#FiqueEmCasa
No animal, a gratuidade, a variedade das atividades do macho permanecem
vãs porque nenhum projeto o habita; quando não serve à espécie, o que faz não é
nada; ao passo que, servindo à espécie, o macho humano molda a face do mundo,
cria instrumentos novos, inventa, forja o futuro.
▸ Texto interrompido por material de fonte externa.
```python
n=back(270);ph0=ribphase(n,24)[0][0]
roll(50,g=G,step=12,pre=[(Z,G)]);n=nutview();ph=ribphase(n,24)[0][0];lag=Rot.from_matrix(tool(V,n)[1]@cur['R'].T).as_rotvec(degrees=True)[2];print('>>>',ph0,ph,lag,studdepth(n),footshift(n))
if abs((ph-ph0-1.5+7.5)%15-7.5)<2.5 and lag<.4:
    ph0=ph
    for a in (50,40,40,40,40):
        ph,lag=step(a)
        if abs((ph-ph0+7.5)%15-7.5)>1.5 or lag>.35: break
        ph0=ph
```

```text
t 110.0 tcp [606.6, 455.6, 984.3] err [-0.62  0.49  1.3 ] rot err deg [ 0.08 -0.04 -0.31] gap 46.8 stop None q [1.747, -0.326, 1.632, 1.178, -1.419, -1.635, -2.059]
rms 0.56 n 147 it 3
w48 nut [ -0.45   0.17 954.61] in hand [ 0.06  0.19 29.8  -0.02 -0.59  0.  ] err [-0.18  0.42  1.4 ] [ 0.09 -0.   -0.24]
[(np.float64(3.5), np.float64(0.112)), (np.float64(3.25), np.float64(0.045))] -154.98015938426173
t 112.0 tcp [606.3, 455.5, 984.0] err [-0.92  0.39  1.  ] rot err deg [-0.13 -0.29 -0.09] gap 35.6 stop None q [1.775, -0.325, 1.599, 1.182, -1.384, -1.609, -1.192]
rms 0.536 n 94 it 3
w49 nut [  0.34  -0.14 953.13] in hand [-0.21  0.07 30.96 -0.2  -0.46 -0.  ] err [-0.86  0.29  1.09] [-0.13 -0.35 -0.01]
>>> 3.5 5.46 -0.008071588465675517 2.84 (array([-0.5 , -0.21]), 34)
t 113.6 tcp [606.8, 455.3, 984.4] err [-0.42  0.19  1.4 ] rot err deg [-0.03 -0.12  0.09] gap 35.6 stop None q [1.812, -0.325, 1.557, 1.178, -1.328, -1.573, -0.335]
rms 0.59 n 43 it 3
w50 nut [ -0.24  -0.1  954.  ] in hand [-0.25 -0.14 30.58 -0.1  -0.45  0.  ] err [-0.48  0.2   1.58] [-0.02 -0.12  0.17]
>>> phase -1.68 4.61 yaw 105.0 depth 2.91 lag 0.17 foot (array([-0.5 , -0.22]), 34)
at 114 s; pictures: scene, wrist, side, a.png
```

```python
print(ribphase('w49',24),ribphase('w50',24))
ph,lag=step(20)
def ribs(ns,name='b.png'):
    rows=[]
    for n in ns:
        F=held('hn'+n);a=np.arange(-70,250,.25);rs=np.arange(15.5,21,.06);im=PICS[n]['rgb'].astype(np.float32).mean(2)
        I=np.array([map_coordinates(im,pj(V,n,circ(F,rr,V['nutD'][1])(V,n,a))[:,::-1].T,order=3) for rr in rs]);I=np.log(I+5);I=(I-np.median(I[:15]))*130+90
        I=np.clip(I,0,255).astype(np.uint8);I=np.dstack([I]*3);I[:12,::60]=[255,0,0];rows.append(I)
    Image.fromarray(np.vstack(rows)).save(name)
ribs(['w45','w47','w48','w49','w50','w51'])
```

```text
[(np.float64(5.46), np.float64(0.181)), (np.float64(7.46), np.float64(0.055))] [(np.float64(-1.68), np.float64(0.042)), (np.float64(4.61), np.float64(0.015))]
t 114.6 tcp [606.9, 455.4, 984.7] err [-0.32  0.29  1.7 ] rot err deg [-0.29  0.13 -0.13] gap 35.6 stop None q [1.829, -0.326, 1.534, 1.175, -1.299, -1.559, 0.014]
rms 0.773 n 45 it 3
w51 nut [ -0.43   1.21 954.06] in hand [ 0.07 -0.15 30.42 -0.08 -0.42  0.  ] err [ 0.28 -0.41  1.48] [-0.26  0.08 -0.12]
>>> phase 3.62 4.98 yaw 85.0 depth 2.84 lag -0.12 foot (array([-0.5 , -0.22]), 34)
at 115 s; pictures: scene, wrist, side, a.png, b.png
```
Pondo-se como soberano, ele
encontra a cumplicidade da própria mulher, porque ela é também um existente,
ela é habitada pela transcendência e seu projeto não está na repetição, mas na
sua superação em vista de um futuro diferente; ela acha no fundo de seu ser a
confirmação das pretensões masculinas. Associa-se aos homens nas festas que
celebram os êxitos e as vitórias dos machos. Sua desgraça consiste em ter sido
biologicamente votada a repetir a Vida, quando a seus próprios olhos a Vida não
apresenta em si suas razões de ser e essas razões são mais importantes do que a
própria vida.
Simone de Beauvoir
Esses tempos de coronavírus são essencialmente crivados de
paradoxos. Por um lado, por exemplo, acabo de concluir que não me dou com o tão
propalado home office. Seja pela
falta de uma cadeira ergonômica, seja pela inépcia em trabalhar com o incômodo
teclado de um notebook, o fato é que todos esses dias têm sido de dores nas
costas, embora eu nem cogite desobedecer ao resguardo. Por outro, tem sido uma
oportunidade sem preço para reencontrar uma porção de músicas que eu não ouvia
há muitos e muitos anos. Claro que com a disponibilidade de internet o acervo
ficou enriquecido com vitaminas e ferro, mas comecei fazendo revisitas. Fui
atrás de dinossauros como o Vanilla Fudge, que começou a apontar a psicodelia
vigente na década de 60 na direção das distorções típicas do hard rock; como o
Blue Cheer e o MC5, com seus respectivos proto-metal e proto-punk; como o Iron
Butterfly, Taste, Cream, Free, Ten Years After... Vocês acham que é muita
velharia? Mas eu não tenho quinze aninhos, e não tendo grandes perspectivas de
retorno ao batente físico, meio que concluí que seria bom reavivar o
subconsciente com coisas já conhecidas. Não seria má ideia me inteirar um pouco
mais das novidades, mas elas vieram, de certa forma. Como o algoritmo do
YouTube procura seguir tendências, foi me indicando uma série de vídeos desta
mesma faixa etária e corrente musical, e um monte de música que eu não conhecia
foi se descortinando. Era coisa inalcançável para mim na juventude, que
dependia da boa vontade das gravadoras em lançar discos ou, principalmente, das
rádios em divulgar. Mesmo emissoras dedicadas ao rock não eram profusas em
coisas do tempo do ronca, com exceção daquelas mais conhecidas. E olha que eu
conhecia uma galera que tinha grandes coleções, além de ser atrevido o
suficiente para ficar escavando raridades que não iria comprar em lojas como
Baratos Afins e Grilo Falante, e até mesmo por isso eu tinha um conhecimento minimamente
decente sobre o cenário.
Fui dando chance a cada uma das bandas que o guru digital
colocava automaticamente na agulha de minha picape virtual. Muita coisa boa de
fato, e outras nem tanto. Grannie, Orang-utan, Farm, Murphy Blend, Green
Bullfrog, Dogfeet e outras, todas pequenas preciosidades que ficaram perdidas
no tempo e que vão me distraindo os ouvidos enquanto eu tento me entender
com Skype, VPN et caterva. Mas uma em
especial me gruda a atenção. É a banda Fanny, composta por quatro garotas que
tocavam e cantavam, uma grande raridade para a época*. Para não dizer que eu
não me lembrava delas de jeito nenhum, eu sabia da existência da guitarrista
Patti Quatro, irmã menos famosa da baixista e vocalista Suzi Quatro, e que ela
tinha feito uma passagem relâmpago por algum comboio em meados da década de 70.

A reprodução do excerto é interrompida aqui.